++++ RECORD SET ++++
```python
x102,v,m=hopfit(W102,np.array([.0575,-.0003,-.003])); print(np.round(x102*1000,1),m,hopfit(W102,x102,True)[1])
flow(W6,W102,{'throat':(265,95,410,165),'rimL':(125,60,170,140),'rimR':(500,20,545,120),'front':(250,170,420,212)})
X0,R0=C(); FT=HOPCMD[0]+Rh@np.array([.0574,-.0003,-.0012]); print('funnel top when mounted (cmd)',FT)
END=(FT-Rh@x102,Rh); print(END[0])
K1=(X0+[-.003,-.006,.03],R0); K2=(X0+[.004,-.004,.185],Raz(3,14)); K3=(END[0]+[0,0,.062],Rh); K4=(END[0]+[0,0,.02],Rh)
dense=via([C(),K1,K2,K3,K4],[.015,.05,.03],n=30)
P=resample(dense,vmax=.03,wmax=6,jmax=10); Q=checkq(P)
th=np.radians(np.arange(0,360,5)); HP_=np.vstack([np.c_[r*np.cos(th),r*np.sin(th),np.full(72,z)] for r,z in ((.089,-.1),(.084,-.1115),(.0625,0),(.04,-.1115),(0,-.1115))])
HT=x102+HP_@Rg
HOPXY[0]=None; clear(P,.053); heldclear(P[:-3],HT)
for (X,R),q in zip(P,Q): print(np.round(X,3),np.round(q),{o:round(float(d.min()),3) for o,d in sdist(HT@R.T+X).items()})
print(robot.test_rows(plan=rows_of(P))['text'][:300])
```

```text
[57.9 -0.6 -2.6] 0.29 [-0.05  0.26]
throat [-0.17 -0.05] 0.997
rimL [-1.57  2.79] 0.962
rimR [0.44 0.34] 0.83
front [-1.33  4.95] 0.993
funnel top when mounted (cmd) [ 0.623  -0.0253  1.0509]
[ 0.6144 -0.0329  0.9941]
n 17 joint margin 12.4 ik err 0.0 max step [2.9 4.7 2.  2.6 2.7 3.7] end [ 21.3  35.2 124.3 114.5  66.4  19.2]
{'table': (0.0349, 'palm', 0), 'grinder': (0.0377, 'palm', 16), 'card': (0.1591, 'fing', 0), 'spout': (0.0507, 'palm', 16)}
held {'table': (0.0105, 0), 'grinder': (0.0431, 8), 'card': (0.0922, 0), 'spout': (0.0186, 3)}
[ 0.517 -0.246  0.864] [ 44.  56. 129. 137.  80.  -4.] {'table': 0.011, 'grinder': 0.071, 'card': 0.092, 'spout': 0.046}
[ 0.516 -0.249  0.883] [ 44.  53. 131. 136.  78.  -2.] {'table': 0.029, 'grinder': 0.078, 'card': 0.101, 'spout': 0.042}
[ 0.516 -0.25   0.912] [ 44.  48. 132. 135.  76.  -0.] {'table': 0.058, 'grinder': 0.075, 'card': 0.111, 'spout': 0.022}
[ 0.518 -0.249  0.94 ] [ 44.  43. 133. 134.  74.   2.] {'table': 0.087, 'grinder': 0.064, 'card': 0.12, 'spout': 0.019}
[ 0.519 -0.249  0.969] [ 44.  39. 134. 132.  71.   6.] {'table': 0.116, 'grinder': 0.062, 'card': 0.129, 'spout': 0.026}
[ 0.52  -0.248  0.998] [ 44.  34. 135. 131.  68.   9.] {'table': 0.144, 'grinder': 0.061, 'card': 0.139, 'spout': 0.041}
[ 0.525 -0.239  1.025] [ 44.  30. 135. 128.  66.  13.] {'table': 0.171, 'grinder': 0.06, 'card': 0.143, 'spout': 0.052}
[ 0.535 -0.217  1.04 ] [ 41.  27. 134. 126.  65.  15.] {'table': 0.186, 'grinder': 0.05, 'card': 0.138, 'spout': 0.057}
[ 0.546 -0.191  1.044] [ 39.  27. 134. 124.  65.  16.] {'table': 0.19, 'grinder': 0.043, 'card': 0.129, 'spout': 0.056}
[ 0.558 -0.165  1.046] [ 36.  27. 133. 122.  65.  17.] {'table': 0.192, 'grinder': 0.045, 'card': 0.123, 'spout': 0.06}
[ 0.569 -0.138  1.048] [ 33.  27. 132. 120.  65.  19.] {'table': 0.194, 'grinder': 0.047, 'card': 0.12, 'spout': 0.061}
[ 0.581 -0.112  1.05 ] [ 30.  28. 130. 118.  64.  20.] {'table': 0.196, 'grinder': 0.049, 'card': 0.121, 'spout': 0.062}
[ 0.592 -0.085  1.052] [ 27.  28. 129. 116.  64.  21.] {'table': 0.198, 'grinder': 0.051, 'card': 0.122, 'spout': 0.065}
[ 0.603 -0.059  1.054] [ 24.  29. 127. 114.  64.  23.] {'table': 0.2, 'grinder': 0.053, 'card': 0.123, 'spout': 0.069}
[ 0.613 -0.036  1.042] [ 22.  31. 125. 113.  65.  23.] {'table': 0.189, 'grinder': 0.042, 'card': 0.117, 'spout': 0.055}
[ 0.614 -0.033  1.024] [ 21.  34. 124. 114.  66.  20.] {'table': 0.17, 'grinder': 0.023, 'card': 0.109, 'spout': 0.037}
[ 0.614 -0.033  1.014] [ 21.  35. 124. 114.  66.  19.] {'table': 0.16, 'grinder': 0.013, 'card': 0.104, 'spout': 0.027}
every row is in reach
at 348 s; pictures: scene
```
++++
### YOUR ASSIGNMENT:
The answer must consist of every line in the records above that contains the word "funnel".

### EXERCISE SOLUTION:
X0,R0=C(); FT=HOPCMD[0]+Rh@np.array([.0574,-.0003,-.0012]); print('funnel top when mounted (cmd)',FT)
funnel top when mounted (cmd) [ 0.623  -0.0253  1.0509]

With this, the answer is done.